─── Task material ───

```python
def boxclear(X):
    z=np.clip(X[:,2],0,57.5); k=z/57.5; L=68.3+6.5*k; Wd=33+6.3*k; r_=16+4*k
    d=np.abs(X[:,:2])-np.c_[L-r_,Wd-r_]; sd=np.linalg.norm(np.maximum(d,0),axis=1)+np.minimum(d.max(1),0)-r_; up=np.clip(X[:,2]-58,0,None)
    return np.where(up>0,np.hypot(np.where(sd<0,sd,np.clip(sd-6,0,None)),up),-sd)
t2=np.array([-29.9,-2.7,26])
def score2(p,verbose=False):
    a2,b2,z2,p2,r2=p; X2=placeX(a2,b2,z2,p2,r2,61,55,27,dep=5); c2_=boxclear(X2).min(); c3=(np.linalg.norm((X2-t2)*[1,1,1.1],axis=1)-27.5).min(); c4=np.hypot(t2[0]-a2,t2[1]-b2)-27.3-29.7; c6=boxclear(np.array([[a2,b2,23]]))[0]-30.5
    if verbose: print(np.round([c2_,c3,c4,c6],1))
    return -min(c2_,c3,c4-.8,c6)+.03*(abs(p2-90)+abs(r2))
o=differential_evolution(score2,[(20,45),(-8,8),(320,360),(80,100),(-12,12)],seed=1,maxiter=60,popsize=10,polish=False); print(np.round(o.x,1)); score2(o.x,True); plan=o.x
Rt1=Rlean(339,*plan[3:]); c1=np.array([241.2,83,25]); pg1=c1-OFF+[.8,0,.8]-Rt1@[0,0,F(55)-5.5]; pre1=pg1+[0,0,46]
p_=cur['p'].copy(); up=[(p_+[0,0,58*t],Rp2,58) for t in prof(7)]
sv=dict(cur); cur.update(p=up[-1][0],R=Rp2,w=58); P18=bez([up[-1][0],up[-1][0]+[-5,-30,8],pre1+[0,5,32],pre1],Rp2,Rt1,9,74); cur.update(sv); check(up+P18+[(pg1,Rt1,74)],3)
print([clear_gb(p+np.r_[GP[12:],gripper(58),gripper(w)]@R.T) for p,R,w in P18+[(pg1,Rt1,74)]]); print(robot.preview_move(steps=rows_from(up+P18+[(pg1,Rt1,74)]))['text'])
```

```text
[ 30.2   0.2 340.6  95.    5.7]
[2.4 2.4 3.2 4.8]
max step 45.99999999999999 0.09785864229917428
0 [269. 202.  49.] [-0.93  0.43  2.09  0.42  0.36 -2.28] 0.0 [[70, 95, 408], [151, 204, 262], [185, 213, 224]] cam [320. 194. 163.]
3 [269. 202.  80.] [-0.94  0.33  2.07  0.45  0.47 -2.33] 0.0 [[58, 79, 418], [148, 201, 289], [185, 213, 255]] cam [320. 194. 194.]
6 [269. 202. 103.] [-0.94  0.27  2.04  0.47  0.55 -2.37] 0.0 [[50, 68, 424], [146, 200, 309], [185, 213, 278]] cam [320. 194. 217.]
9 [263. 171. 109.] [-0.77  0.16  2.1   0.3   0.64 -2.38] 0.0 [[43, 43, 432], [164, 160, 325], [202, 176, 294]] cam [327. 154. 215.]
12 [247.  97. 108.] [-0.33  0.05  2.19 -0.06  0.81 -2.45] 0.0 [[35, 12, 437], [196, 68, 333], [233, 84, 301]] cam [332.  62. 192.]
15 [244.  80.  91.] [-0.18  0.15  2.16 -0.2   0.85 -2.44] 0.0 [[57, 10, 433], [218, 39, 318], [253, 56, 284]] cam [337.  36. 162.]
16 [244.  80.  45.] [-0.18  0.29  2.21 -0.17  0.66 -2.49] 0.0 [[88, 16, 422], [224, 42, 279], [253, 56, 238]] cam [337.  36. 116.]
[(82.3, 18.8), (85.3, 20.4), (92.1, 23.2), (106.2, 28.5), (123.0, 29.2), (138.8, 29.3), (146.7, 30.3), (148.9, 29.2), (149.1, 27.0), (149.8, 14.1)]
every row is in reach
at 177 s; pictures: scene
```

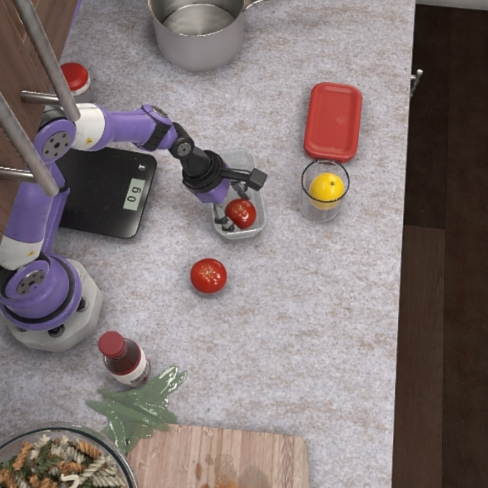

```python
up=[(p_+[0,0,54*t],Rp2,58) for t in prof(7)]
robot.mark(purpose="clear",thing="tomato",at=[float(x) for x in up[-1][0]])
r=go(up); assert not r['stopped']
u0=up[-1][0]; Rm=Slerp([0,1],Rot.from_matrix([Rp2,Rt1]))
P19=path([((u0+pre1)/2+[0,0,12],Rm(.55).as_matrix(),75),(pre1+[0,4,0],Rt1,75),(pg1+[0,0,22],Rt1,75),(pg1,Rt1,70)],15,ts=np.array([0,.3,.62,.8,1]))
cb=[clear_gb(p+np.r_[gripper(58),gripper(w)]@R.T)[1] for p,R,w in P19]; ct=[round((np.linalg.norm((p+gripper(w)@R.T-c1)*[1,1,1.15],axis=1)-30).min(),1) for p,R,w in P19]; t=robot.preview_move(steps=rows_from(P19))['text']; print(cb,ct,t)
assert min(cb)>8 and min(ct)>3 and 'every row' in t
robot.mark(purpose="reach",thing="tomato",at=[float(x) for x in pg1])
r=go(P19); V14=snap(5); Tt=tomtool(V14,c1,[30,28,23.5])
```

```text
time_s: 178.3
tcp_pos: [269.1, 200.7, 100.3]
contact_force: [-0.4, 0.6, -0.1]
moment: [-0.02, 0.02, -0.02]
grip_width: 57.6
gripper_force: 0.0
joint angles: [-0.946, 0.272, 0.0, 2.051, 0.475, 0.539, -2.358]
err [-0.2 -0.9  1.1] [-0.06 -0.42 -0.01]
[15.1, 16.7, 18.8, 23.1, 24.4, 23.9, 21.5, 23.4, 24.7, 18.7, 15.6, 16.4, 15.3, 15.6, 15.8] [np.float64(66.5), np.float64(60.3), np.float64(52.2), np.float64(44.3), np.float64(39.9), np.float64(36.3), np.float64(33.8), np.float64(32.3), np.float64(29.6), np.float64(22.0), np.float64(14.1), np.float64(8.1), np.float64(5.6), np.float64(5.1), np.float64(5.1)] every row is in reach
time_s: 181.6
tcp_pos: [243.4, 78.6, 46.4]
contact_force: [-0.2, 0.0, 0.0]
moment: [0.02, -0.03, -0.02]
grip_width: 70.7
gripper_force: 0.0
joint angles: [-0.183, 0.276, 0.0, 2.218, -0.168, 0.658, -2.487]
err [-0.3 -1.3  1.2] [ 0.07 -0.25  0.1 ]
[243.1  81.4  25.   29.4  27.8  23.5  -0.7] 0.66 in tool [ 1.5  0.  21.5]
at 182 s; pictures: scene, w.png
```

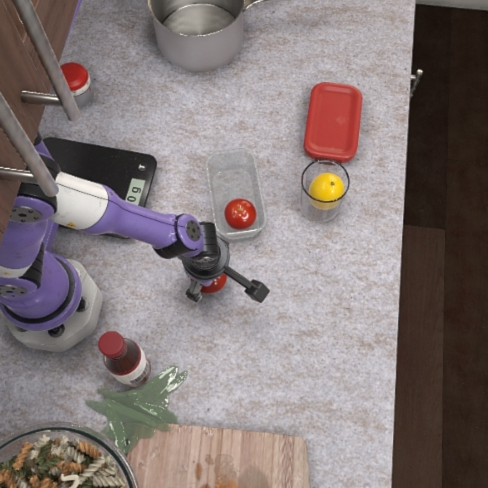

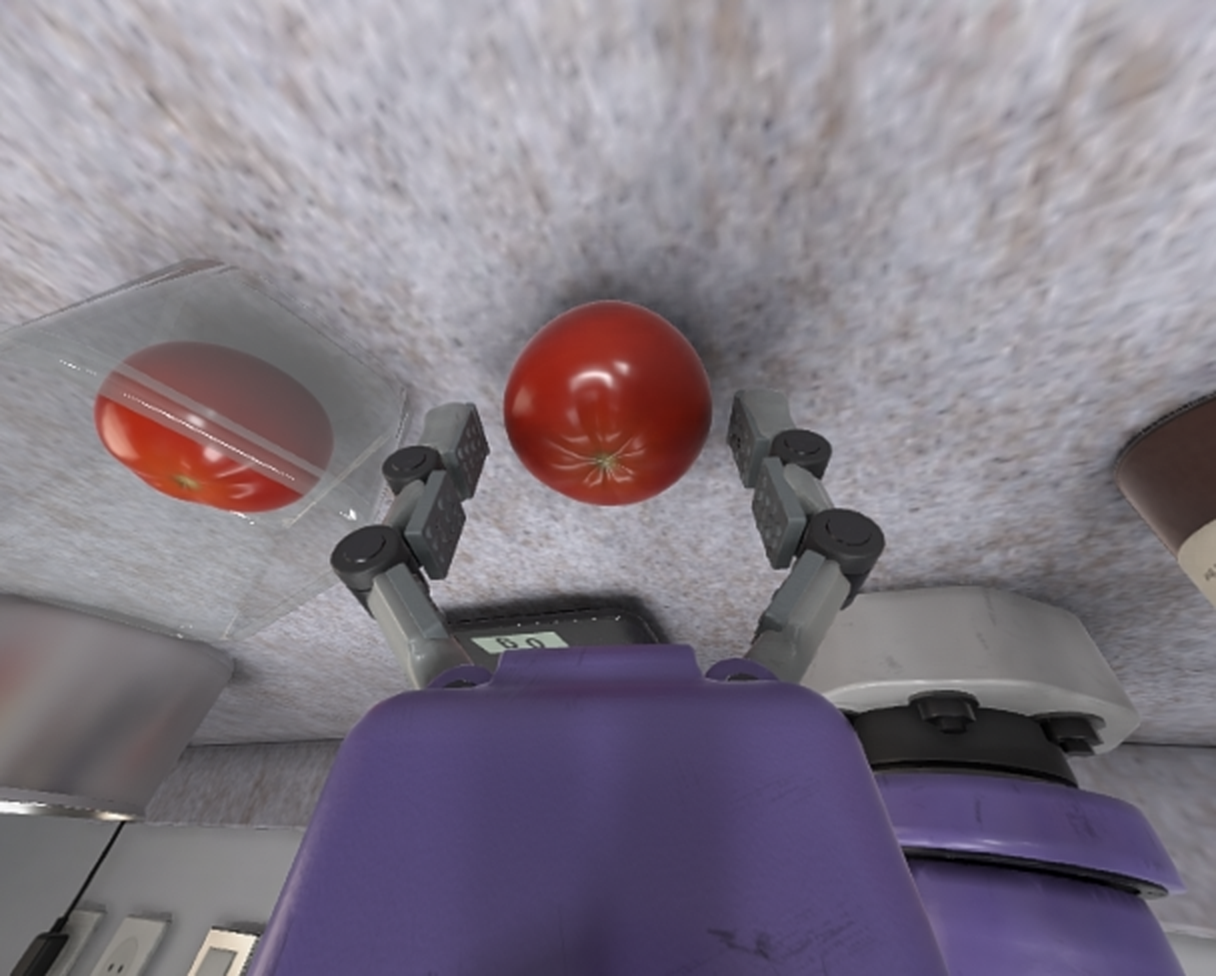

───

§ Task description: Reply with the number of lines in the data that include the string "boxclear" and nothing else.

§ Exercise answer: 2